Mischief Managed *taps wand*


Of Two Minds
[Friday, Oct. 08, 2004 | 3:23 pm]


Yesterday evening, during a nap, I had my longest lucid dreaming experience ever. I even woke up at least twice and was able to go back to sleep inside the same lucid dream. When that's happening, you're doing more than thinking, so it was only after the experience (and then after the elation of it) that I could go back in my mind and really think about the process and analyze the what and how - forget the why.

In a lucid dream I had a long time ago, I had to fight for any control of the dream. I mean really struggle. When I woke up, I had the feeling I had been fighting a separate mind for control. More than a just a separate mind, a conscious one! I had never had quite so much trouble controlling a dream. Not that it's ever been easy for me, but then, I don't think I had ever tried to bring someone into a dream as I had that time.

I didn't know what to think of it. It had actually felt like something was purposefully acting against me. I almost began to reconsider the divine, if you know what I mean. But yesterday's experience granted me new insights.

With more time and interaction within the lucid dream, I was able to put some thought together "on the fly" - and I did plenty of flying. The subconscious mind is what puts together your dreams. We all know that, but did you ever consider that the subconscious might have an attitude? Maybe it doesn't. But who knows? I'll come back to this point in a minute.

I've looked up all sorts of information on the subconscious mind relating to dreams and the subconscious in general. Too much is unknown, which leads far too many people to simply slap a religious label on it and call it quits. Well that's not good enough for me. When I'm reading an article on dreams and any "spiritualism" is mentioned, I know there's no point to continue reading. I move on. I learn to draw my own consclusions based on my own experiences. I think that's what everyone should do because it's the most reliable kind of research when it comes to dreaming.

About the "attitude" of my subconscious in my dream, it truly seemed like the longer I was lucid and exerting my will, to what extent I could, the more aggravated my subconscious became. I'm being serious! I thought about it this way: the subconscious mind is responsible for dreaming. It's used to being in control with no interference - dream all you want, just don't get involved, stay out of the way, sit back and enjoy the ride - and it was like my lucidity and control were seen as an intrusion. How dare I move in on its exclusive territory!

Subtle obstacles began impeding me. For example, I climbed on top of a high arch of a building. I meant to fly out into the night, something I do often in lucid dreams, but then a pronounced fear of heights and death stopped me. No matter how I told myself that I was dreaming and could do this, I couldn't. As much as I knew it was possible, it was impossible. I was at an impasse and forced to climb down.

Then, characters (not controlled by me) were inserted to try to steer me away from what I wanted to do. It was quite obvious too. An example of this: I chose to be a vampire in the dream. I didn't associate myself with a coven or sire or anything from any fiction in the real world.

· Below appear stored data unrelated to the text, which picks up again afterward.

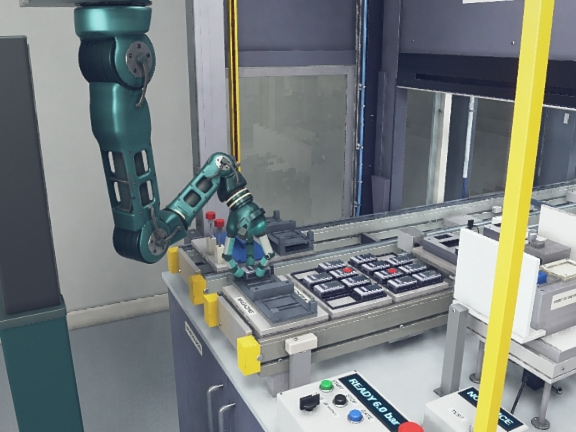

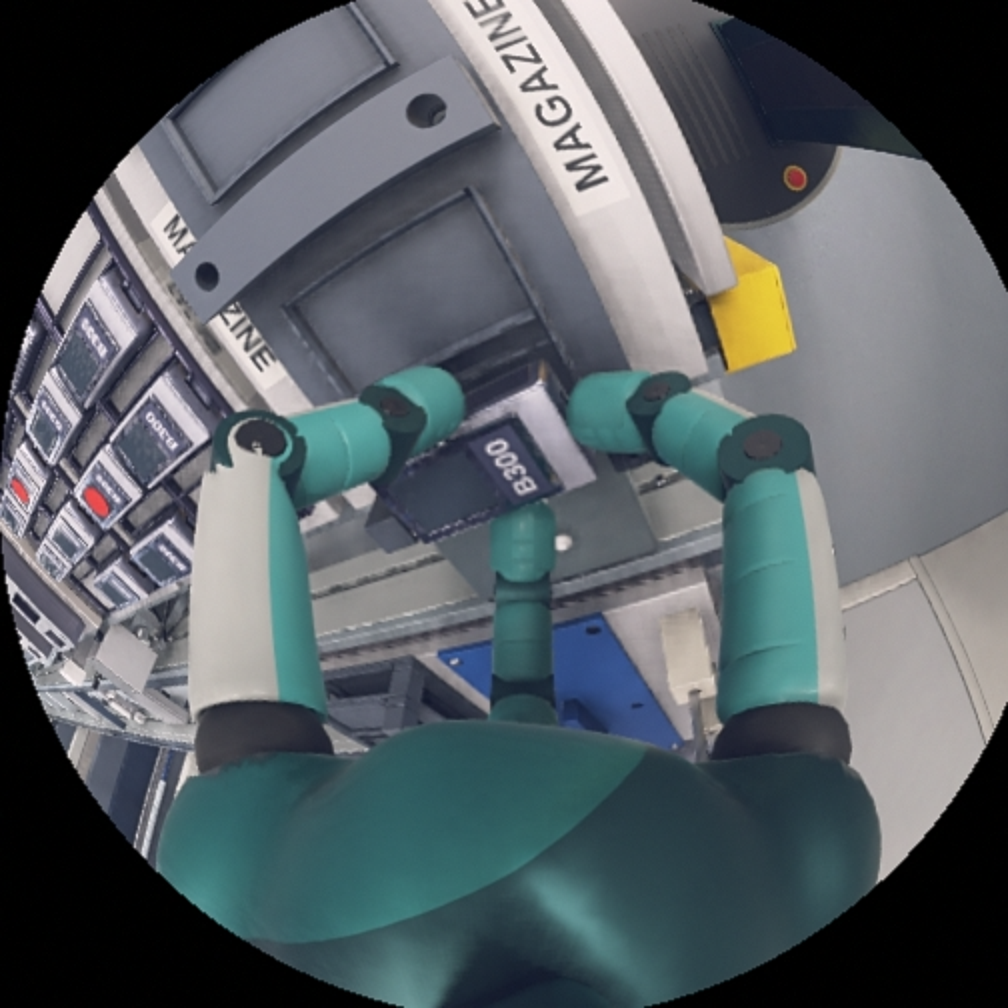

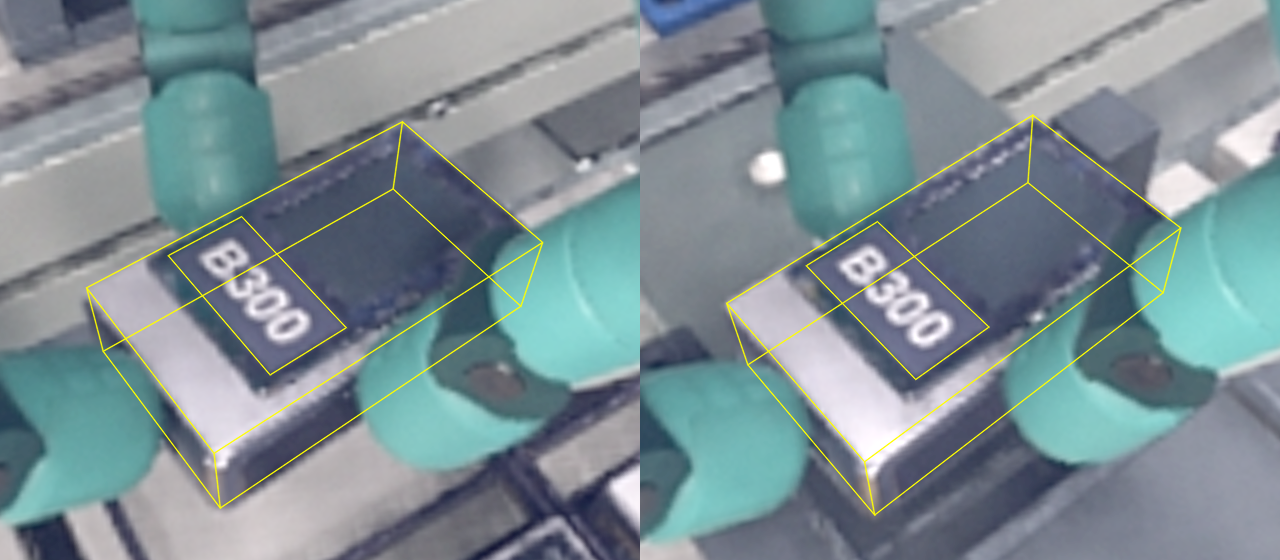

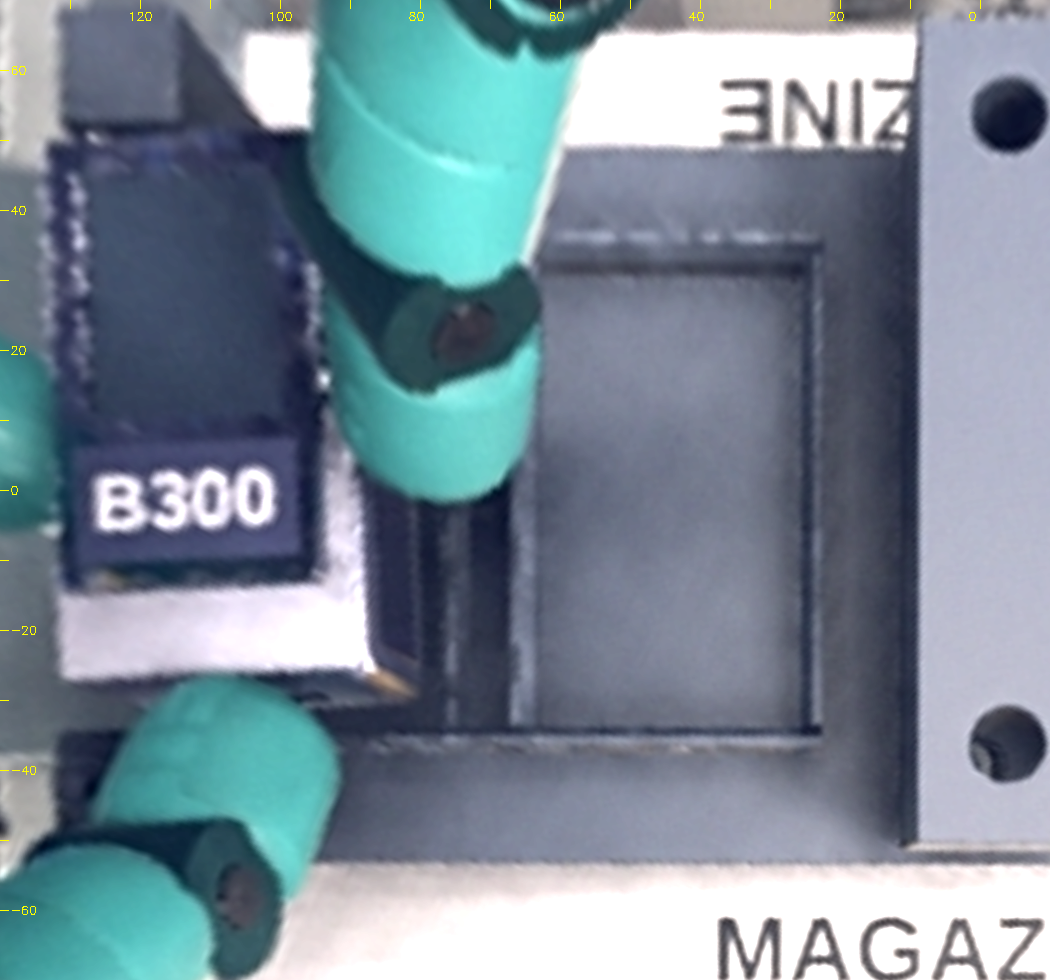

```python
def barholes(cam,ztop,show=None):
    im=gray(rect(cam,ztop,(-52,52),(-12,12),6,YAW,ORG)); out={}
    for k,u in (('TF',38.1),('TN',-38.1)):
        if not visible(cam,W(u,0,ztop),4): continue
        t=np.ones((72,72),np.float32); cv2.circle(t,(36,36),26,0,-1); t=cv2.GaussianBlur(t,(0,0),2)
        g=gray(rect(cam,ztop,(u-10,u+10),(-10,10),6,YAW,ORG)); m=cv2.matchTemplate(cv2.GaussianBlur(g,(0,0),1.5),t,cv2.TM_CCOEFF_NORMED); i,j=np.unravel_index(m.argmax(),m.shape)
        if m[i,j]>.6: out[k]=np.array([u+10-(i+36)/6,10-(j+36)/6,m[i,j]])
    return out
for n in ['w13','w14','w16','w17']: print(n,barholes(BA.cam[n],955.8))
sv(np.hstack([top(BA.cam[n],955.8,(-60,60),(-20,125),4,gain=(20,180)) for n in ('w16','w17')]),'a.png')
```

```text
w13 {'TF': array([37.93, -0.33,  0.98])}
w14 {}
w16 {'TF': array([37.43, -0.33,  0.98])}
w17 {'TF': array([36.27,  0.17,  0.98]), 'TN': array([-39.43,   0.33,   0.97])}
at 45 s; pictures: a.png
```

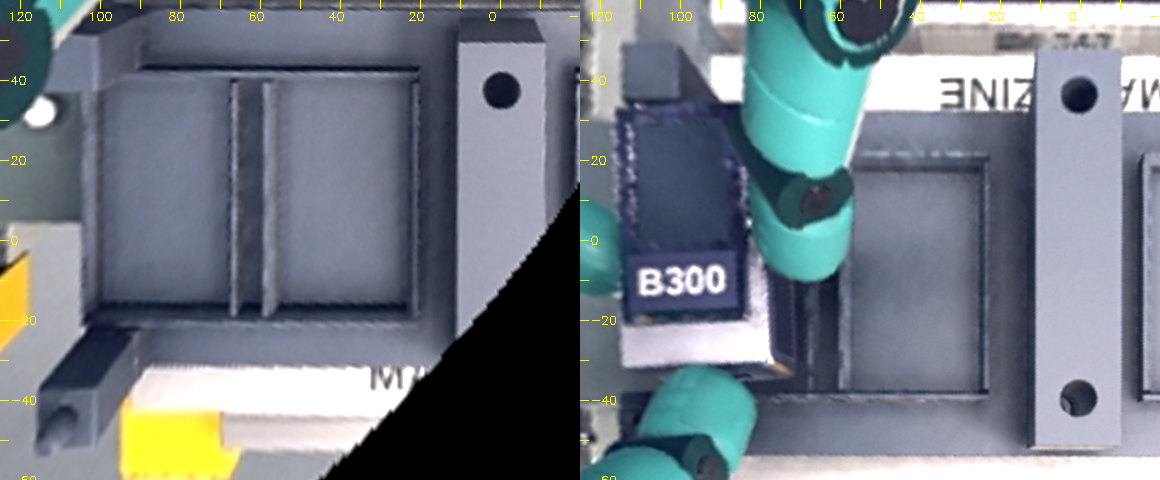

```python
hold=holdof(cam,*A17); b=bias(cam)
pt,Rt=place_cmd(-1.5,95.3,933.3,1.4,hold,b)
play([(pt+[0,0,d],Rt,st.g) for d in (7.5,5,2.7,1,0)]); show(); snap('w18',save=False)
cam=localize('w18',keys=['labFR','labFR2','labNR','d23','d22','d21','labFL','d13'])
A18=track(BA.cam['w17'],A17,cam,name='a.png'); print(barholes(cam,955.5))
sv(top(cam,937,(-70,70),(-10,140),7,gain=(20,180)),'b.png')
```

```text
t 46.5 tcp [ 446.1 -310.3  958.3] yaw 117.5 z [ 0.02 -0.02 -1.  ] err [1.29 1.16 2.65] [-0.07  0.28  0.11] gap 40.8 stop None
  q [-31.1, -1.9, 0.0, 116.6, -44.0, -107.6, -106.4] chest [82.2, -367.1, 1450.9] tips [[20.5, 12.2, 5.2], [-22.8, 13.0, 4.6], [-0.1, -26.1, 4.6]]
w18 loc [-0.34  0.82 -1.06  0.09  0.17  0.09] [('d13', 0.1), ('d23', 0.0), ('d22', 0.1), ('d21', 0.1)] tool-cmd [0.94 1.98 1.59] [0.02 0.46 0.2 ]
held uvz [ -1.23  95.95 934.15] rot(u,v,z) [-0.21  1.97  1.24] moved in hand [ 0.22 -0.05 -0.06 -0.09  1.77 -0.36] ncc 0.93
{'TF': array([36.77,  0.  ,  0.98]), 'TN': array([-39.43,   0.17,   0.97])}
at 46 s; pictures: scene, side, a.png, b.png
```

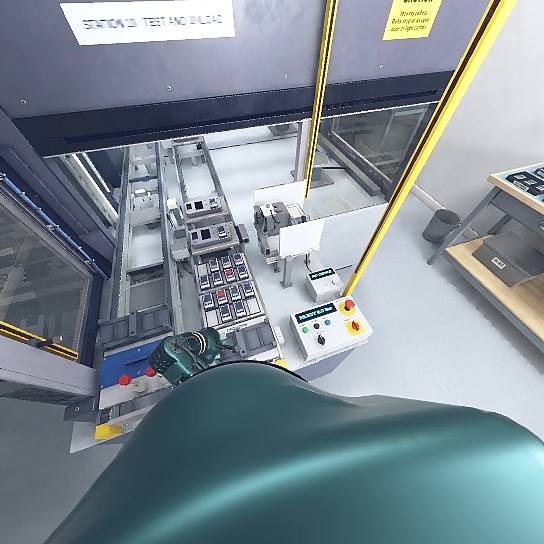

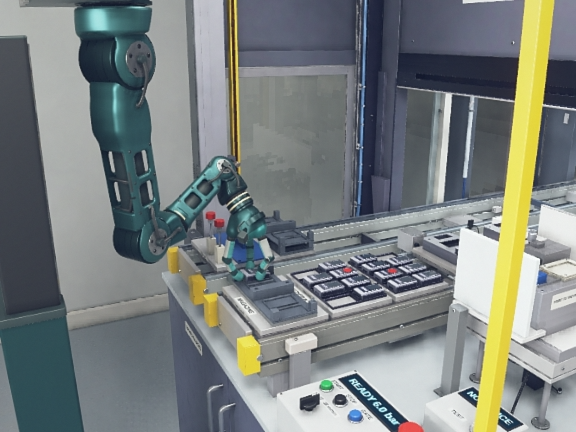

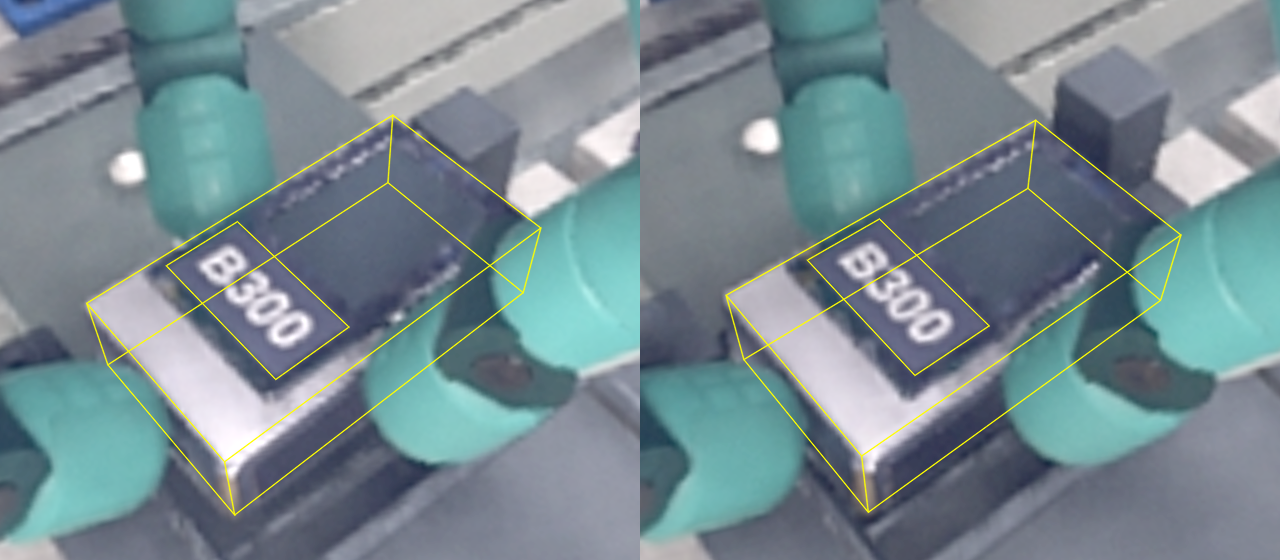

I was free-lance. :) But who had to show up and ruin my fun? Lucien LaCroix from Forever Knight, a figure my subconscious believed I should revere were I really a vampire. And I was in trouble too. Nicholai was missing and it was my fault. I had gone off on my own to do my own thing and now his precious Nicholai was in danger. I was to go out and find him immediately.

Clever. My subconscious tried to use my vampire persona to draw me back into a story it was in control of.

I believe the next step for me is to try to make a truce with my subconscious when it comes to dreaming. Maybe I could be given a passport. Maybe we could draw up a treaty, come up with some agreement that states that if I'm able to become lucid, I should have the right to direct the dream. Negotiating with myself as a separate individual, what a way to do things! Might not be as crazy as it sounds though. Definitely worth it if it furthers my lucid dreaming experiences.

Speaking of furthering lucid dreaming experiences, I've come back from the field with some tips that might be helpful to you. To help keep your lucidity from slipping away, you might try focusing on a pattern nearby. I looked at the flower print wallpaper in one house to refocus myself; I also counted some ceiling tiles in a bathroom. If you find a mirror, look at yourself as you alter your appearance (what I like to call "fun with fangs"). My lucidity begins to fade if I'm in darkness for too long. Run for any light. Talk to yourself, press your fingers into solid objects, alter things with your mind as you pass them, just do anything you can think of that will remind yourself you're in a dream and do them often. Every now and then, stop to appreciate all the detail your subconscious lays out for you. Good luck!